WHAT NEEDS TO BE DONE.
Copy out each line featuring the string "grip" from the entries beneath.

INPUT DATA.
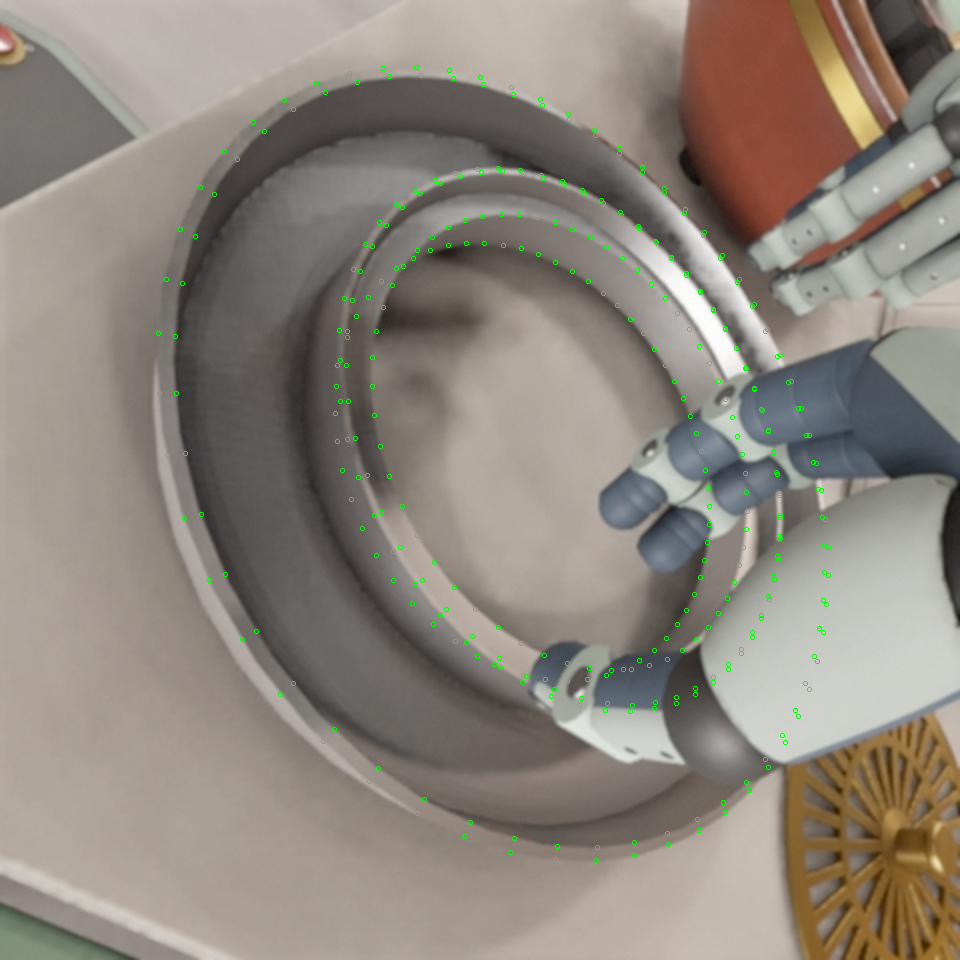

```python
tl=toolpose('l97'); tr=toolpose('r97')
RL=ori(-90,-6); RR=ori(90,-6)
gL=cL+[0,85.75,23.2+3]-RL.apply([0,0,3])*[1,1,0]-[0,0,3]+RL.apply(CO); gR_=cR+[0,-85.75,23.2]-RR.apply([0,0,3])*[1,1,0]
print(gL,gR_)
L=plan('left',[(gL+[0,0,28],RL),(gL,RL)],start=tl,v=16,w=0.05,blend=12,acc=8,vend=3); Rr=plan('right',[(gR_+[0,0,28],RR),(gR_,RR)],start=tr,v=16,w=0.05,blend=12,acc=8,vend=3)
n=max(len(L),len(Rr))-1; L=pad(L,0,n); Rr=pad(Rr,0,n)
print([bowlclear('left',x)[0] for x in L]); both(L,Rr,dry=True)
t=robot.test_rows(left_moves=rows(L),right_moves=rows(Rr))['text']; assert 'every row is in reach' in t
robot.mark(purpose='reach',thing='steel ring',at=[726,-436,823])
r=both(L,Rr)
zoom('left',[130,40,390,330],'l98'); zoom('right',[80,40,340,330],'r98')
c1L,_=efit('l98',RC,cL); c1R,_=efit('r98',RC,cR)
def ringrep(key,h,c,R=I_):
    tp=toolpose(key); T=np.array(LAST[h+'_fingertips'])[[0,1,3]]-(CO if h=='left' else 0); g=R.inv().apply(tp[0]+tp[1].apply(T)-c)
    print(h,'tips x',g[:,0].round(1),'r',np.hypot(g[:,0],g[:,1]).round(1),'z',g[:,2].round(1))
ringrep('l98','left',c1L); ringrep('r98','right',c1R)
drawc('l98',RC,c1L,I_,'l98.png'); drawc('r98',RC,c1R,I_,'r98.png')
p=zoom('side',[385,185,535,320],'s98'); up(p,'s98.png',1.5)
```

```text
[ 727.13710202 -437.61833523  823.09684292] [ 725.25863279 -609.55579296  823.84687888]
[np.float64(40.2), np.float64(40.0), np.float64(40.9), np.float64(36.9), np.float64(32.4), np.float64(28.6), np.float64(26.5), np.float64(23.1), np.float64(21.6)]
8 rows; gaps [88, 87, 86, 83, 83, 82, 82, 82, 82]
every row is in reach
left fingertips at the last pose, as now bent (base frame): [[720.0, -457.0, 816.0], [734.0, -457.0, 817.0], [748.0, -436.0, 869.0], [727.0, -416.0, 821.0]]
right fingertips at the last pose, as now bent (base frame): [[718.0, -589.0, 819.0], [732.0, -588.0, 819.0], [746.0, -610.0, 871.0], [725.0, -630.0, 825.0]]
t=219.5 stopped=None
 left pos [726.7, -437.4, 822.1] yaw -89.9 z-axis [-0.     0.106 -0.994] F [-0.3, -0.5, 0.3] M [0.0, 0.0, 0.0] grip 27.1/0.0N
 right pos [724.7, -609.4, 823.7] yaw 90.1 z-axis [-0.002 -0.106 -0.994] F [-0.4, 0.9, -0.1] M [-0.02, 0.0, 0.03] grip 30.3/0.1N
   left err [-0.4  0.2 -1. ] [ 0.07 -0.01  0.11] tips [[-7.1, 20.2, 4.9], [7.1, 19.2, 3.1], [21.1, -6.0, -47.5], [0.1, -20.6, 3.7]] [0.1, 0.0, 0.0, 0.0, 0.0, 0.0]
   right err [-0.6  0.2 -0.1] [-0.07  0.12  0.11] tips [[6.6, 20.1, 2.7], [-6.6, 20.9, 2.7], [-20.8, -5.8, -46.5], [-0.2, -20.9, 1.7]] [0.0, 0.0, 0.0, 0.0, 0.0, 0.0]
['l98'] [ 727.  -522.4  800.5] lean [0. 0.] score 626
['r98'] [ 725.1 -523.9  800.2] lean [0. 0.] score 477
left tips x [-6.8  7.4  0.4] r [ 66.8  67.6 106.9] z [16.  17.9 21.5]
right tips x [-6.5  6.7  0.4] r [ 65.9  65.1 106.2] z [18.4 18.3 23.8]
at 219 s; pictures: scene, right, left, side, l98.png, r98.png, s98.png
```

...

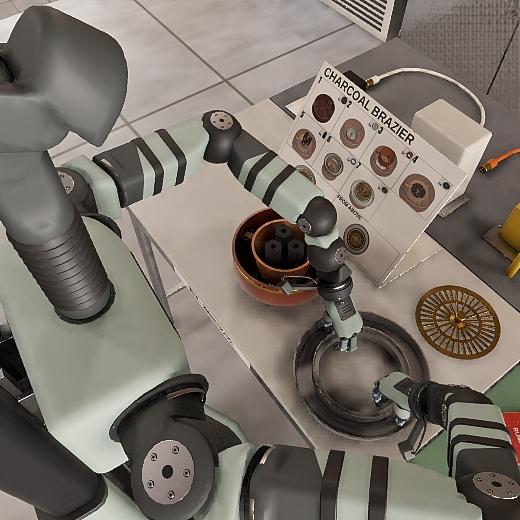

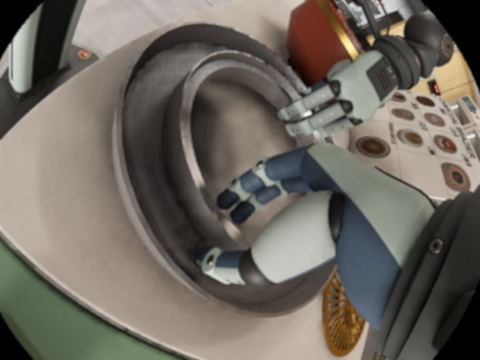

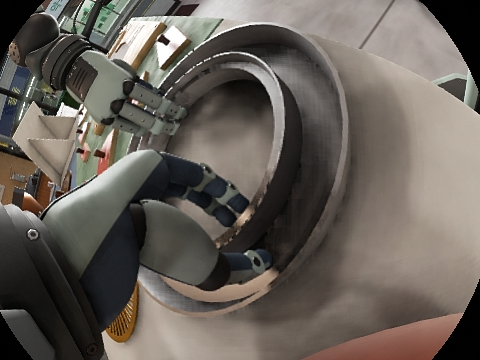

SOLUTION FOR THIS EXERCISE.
 left pos [726.7, -437.4, 822.1] yaw -89.9 z-axis [-0.     0.106 -0.994] F [-0.3, -0.5, 0.3] M [0.0, 0.0, 0.0] grip 27.1/0.0N
 right pos [724.7, -609.4, 823.7] yaw 90.1 z-axis [-0.002 -0.106 -0.994] F [-0.4, 0.9, -0.1] M [-0.02, 0.0, 0.03] grip 30.3/0.1N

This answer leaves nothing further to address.